Desde ese punto de vista, y siempre referido a la amistad, estos años en los que la comunicación entre nosotros ha estado un tanto hibernada,  no han sido avaros en depararme sorpresas. Ellas contradicen en parte aquel augurio tuyo sobre mi futura soledad, que, sin embargo, no estaba del todo desencaminado. Ambas cosas, soledad y compañía, tienen un mismo culpable, con el que me siento -aquí sí- altamente deudor. Y es que la poesía gravita siempre en filones.

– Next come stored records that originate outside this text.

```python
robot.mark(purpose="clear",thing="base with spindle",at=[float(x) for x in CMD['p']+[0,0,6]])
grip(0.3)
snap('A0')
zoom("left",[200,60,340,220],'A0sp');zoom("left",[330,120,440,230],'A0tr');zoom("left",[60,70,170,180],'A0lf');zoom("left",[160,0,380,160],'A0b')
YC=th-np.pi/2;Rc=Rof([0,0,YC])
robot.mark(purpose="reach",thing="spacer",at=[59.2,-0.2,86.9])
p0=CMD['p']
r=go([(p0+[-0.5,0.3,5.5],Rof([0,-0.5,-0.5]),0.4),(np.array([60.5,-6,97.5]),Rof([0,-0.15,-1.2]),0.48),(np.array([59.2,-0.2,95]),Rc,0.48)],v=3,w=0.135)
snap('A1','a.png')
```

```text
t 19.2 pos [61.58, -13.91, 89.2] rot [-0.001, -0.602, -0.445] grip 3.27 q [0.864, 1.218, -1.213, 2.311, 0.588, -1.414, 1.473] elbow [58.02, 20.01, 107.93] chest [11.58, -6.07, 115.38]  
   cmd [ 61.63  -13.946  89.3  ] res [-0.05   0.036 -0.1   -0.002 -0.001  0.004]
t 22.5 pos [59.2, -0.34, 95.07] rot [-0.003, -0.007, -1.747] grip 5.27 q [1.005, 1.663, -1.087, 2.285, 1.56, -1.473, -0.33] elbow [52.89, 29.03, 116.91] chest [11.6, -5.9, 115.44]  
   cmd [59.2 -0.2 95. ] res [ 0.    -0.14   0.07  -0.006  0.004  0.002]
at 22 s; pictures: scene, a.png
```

Por lo demás, y dado que vivimos bajo férulas de competividad y mercantilismo  -que hacia esa dictadura ha derivado el progreso-, una gran parte del tiempo estamos habitados por la profesión, que es prisa sin tregua, que es empujón, que es angustia, que es ausencia de calma...
En tamaña marejada de menesteres, que rompe con estruendo en los cantiles del mercado, jamás nos faltará compañía, pues si el llanto y la desgracia nos unen, como se dice,  el dinero nos amontona, como puede verse en la bolsa. El problema es que el lenguaje de la comunicación es un guarismo bursátil e infinito, es decir, dos ceros consecutivos, ya que su metáfora es un ocho tumbado.

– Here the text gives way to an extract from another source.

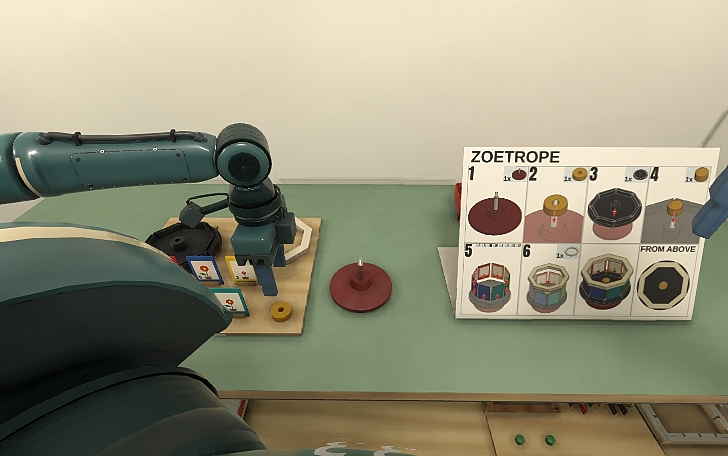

¿Y tú me pides recato en mi desaforado contubernio con la literatura? ¿Cómo perpetuarse en los besos de mejilla si se ha explorado el bosque proceloso de la creación? ¿Por qué se ha renunciado a la multiplicidad, la variedad, la exuberancia, la riqueza? ¿Por qué se exhibe tanto la sensiblería y apenas hay un hueco para la sensibilidad? ¿Por qué lo fácil, por qué el empobrecimiento del gusto? ¿Por qué descabalgar la sugerencia, el resquicio para la creatividad del lector, incluso para la aportación y enriquecimiento de la obra leída? ¿Por qué se aboga siempre por lo supercicial, lo establecido y lo obvio?

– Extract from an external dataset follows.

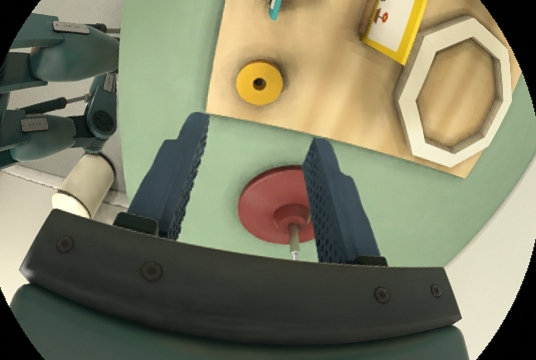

En éste, y en el más escabroso de los terrenos, las tomas de postura son perfectamente legítimas. Te puedo asegurar, no obstante, que lo mío no es una pose. Yo amo tercamente la palabra, su especificidad, su cuerpo, su significado. Yo amo de verdad el idioma, refocilo amorosamente con él y en él me reconforto y me redimo. También quiero decirte que, en medio de esa vorágine idiomática con apariencia de promiscuidad en la que yo acostumbro a moverme,  mantengo un cierto  pudor y no comparto el catre con palabra ninguna si antes no he entrado en el conocimiento de su familia. De ahí que, desde hace mucho tiempo, acostumbre a leer con el soporte de un diccionario. Y si hablo de lecturas, prefiero al Gabriel García Márquez sugeridor de Cien años de Soledad que a ese otro directo de una muerte excesivamente anunciada y algunos amorosos demonios. Juan Benet me sedujo en ciertas páginas y determinados momentos. William Faulkner lo hizo con la magia de sus Palmeras Salvajes. Toro Tumbo me rindió a Miguel Ángel Asturias. Pedro Páramo fue la confirmación de la dicha...
El tema de la comunicación, de apariencia tan clara, es subyacentemente espinoso, tanto que una gran parte de la literatura actual suele estar dirigida. Pasando esto por alto, que es pasar bastante, entiendo que cada cual debe aspirar a comunicarse con un tipo de gente. Con la suya, Juan Madrid lo logra muy bien. Y no digamos nada de Corín Tellado... ¡Qué pena que no ocurra lo mismo con mi paisano Claudio Rodríguez!

A pesar de lo dicho, o precisamente por ello, soy consciente de que la verdad es multiforme, tanto como mis limitaciones para interpretarla. Apenas me doy cuenta, en cambio, de la amplitud de mi gozosa fortuna.
Acaso este camino (y recuerda que, según Borges,  el camino es siempre el que elige) no conduzca al reconocimiento y  la fama, pero, constriñéndonos a la creación, no creo que quepa más gloria, al menos para un hombre cuya pluma es de la más pura afición y, por suerte o por desgracia, arrastra una cadena diaria con diez eslabones pacientes de trabajo.

Iba a pedirte disculpas por el cariz que ha tomado esta carta, pero es la carta misma la que puede resultar incomprensible, de manera que lo dejamos correr, siguiendo la recomendación del poeta: "No lo toques más, que así es la rosa". ¿Y qué es la rosa?, dirás con interrogante recogido. ¿Y tú me lo preguntas? Pues la Rosa eres tú...

Un abrazo con nudos de amistad y de familia.